Series C Round: Series C funding focuses on scaling the company, breaking into new markets, or developing new products. Investors in Series C funding rounds expect quick growth and high returns.

After a Series C funding round many companies will complete an initial public offering (IPO). However, there is no limit on the number of rounds a company can offer, and some may need more fundraising to grow.

Where to Find Investors for a Growing Business

Connecting with investors requires positioning your business as an opportunity worth their time and money. Thankfully there are more ways than ever for startups to find partners.

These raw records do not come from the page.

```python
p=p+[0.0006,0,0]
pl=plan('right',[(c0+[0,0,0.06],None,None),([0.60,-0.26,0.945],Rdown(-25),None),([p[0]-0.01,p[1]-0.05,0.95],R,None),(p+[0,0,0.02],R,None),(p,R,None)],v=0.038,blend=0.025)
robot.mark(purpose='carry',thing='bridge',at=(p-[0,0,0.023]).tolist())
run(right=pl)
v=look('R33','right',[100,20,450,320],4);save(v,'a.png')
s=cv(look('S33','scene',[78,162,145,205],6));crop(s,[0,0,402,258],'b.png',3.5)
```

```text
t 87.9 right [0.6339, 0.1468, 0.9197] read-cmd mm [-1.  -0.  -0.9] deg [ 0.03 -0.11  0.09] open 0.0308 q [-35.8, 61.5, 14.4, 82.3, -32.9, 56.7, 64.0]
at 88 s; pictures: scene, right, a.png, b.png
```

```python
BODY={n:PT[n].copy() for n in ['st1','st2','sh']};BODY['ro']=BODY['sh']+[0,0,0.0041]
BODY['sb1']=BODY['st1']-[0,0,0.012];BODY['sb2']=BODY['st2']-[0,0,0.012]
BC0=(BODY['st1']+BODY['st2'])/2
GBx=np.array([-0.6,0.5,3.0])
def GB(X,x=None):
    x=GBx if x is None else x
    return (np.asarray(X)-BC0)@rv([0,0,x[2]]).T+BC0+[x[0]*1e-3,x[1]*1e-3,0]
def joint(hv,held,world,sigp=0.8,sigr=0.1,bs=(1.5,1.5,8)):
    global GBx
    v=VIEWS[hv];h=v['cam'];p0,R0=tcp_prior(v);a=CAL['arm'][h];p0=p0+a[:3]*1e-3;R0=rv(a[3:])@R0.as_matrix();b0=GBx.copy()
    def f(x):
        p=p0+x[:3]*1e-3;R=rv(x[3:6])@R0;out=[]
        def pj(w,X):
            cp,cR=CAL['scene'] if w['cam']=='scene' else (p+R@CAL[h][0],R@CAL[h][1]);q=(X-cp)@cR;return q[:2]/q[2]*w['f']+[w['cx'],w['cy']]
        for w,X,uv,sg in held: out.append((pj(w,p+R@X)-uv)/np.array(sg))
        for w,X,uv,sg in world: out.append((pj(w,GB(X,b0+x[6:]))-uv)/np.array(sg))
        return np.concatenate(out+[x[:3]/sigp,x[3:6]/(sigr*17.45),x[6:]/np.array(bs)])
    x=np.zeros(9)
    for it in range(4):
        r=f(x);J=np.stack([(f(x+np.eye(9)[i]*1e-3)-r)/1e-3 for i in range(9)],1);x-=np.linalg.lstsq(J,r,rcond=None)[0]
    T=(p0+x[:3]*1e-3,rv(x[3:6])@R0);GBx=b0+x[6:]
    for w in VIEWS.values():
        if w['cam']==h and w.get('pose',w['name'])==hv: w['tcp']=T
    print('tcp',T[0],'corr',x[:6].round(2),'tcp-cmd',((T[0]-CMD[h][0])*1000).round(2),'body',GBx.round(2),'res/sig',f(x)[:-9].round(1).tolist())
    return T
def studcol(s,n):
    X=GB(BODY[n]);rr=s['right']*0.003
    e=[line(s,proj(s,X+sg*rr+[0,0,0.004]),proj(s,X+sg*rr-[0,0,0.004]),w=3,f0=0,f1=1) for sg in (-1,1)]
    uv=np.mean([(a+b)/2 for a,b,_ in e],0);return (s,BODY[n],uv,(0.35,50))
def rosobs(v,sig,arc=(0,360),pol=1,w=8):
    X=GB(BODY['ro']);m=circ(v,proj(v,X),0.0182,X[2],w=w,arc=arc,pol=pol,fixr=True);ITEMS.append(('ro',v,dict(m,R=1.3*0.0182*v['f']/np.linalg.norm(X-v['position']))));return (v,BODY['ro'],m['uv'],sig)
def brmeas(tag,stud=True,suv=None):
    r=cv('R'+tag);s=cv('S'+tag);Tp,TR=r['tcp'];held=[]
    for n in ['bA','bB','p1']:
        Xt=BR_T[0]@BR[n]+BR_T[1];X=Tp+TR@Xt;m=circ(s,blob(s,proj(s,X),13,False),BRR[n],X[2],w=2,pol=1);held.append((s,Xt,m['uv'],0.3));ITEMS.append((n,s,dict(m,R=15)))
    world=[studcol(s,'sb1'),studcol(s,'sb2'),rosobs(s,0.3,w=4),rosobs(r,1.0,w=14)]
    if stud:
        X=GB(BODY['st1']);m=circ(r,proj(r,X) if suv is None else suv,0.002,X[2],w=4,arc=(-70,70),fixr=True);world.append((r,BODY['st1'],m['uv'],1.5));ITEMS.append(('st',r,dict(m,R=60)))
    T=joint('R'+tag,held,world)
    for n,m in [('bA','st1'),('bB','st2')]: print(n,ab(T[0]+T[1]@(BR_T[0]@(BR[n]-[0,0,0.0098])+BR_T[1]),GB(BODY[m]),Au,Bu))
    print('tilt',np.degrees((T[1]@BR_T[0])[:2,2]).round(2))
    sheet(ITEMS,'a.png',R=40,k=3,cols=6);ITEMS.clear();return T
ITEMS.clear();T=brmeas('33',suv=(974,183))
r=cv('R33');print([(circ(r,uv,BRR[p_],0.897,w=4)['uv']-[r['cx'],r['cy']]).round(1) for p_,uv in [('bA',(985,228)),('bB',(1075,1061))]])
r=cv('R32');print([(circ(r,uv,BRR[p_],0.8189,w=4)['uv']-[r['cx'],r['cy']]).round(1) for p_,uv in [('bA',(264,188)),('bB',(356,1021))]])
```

How to Find Angel Investors

  1. Angel Networks: Platforms like AngelList and SeedInvest connect startup founders with angel investors.
  2. Networking Events: Attending industry events can provide opportunities to network with potential angel investors. For example, VivaTech, Europe’s biggest startup and tech event, brings thousands of investors and entrepreneurs together.
  3. University Programs: Many universities have angel networks and entrepreneurship programs that connect current and former students with alumni angel investors.

How to Find Private Investors

  1. Venture Capital Firms: Private investors often work with venture capital firms to find investment opportunities.
  2. Online Investment Platforms: Websites like Crunchbase connect entrepreneurs with active investors looking for new opportunities in specific industries.
  3. Conferences and Exhibitions: Industry conferences and events offer the chance to make direct contact with potential investors so you can pitch them in person.

How to Begin a Funding Round

Funding rounds require preparation and diligence. Many entrepreneurs recruit the help of investment professionals or fundraising consultants to help guide them through the process.

To initiate a funding round:

  1. Assess Your Needs: Gather data on your company and your goals. Determine how much capital you need to achieve those goals.
  2. Prepare a Strong Pitch Deck: A winning business idea needs a winning presentation. Your pitch should include a clear vision for the company, how you fit in the market, your business model, and proof you can execute.
  3. Identify the Right Investors: Investors need to be aligned with your goals. Research options based on investor type, location, and your investment stage.
  4. Engage Legal Counsel: To ensure all the necessary paperwork is in order, contact a legal advisor early in the process to prepare term sheets and other legal agreements.

Ways of ‘Capturing the Attention’ of Investors

The startup world is a crowded market, so standing out is vital if you want to capture investor attention. But don’t worry, there are many ways to get noticed by those who can help you get to the next level.

  1. Present a Unique Value Proposition: Emphasize what makes your business special and clearly explain the pressing problem your product or service solves.
  2. Proof of Concept: Investors want to see that your business has potential. Use metrics, growth projections, and customer data to show future promise.
  3. Build Relationships: Many investors prefer to back entrepreneurs they know and trust. Before pitching, consider how you can create a connection with a potential investor, such as by attending networking events or connecting on LinkedIn.
  4. Storytelling: Put your personal story at the forefront of your pitch. Emotional connection can be a compelling tool to share your mission and vision.
  5. Polish Your Pitch: Practice your pitch presentation in front of non-investors to build your confidence, get feedback, and make improvements.
  6. Put It to the Test: Promote your business in live startup challenges at VivaTech. Competing gives you the chance to showcase your idea to investors looking for standout talent and innovations.

With the right investor information, a networking plan, and an impactful pitch, you’ll increase your chances of securing the funding and partnerships your business needs to succeed.